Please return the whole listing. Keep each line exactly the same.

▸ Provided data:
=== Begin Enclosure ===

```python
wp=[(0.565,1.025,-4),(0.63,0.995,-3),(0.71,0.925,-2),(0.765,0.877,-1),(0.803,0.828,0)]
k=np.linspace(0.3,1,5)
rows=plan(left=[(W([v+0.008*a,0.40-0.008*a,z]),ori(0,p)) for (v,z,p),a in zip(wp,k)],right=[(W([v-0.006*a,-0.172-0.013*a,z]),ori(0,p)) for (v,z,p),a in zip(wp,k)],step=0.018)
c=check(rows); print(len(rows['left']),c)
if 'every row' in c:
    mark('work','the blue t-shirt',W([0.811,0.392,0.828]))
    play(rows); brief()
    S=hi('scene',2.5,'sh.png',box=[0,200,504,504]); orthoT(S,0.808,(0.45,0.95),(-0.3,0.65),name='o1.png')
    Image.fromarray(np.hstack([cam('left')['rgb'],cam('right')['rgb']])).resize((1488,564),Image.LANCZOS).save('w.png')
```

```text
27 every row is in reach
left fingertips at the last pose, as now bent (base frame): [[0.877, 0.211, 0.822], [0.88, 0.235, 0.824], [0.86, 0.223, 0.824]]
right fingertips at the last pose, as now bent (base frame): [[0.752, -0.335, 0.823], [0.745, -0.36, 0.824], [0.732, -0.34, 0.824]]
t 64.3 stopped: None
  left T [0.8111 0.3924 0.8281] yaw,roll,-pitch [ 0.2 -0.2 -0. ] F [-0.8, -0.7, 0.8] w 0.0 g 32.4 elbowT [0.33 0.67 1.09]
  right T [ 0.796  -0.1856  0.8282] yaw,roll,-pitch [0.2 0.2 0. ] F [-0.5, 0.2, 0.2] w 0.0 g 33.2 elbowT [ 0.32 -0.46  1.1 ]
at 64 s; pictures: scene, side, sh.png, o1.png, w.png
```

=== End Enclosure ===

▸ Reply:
```python
wp=[(0.565,1.025,-4),(0.63,0.995,-3),(0.71,0.925,-2),(0.765,0.877,-1),(0.803,0.828,0)]
k=np.linspace(0.3,1,5)
rows=plan(left=[(W([v+0.008*a,0.40-0.008*a,z]),ori(0,p)) for (v,z,p),a in zip(wp,k)],right=[(W([v-0.006*a,-0.172-0.013*a,z]),ori(0,p)) for (v,z,p),a in zip(wp,k)],step=0.018)
c=check(rows); print(len(rows['left']),c)
if 'every row' in c:
    mark('work','the blue t-shirt',W([0.811,0.392,0.828]))
    play(rows); brief()
    S=hi('scene',2.5,'sh.png',box=[0,200,504,504]); orthoT(S,0.808,(0.45,0.95),(-0.3,0.65),name='o1.png')
    Image.fromarray(np.hstack([cam('left')['rgb'],cam('right')['rgb']])).resize((1488,564),Image.LANCZOS).save('w.png')
```

```text
27 every row is in reach
left fingertips at the last pose, as now bent (base frame): [[0.877, 0.211, 0.822], [0.88, 0.235, 0.824], [0.86, 0.223, 0.824]]
right fingertips at the last pose, as now bent (base frame): [[0.752, -0.335, 0.823], [0.745, -0.36, 0.824], [0.732, -0.34, 0.824]]
t 64.3 stopped: None
  left T [0.8111 0.3924 0.8281] yaw,roll,-pitch [ 0.2 -0.2 -0. ] F [-0.8, -0.7, 0.8] w 0.0 g 32.4 elbowT [0.33 0.67 1.09]
  right T [ 0.796  -0.1856  0.8282] yaw,roll,-pitch [0.2 0.2 0. ] F [-0.5, 0.2, 0.2] w 0.0 g 33.2 elbowT [ 0.32 -0.46  1.1 ]
at 64 s; pictures: scene, side, sh.png, o1.png, w.png
```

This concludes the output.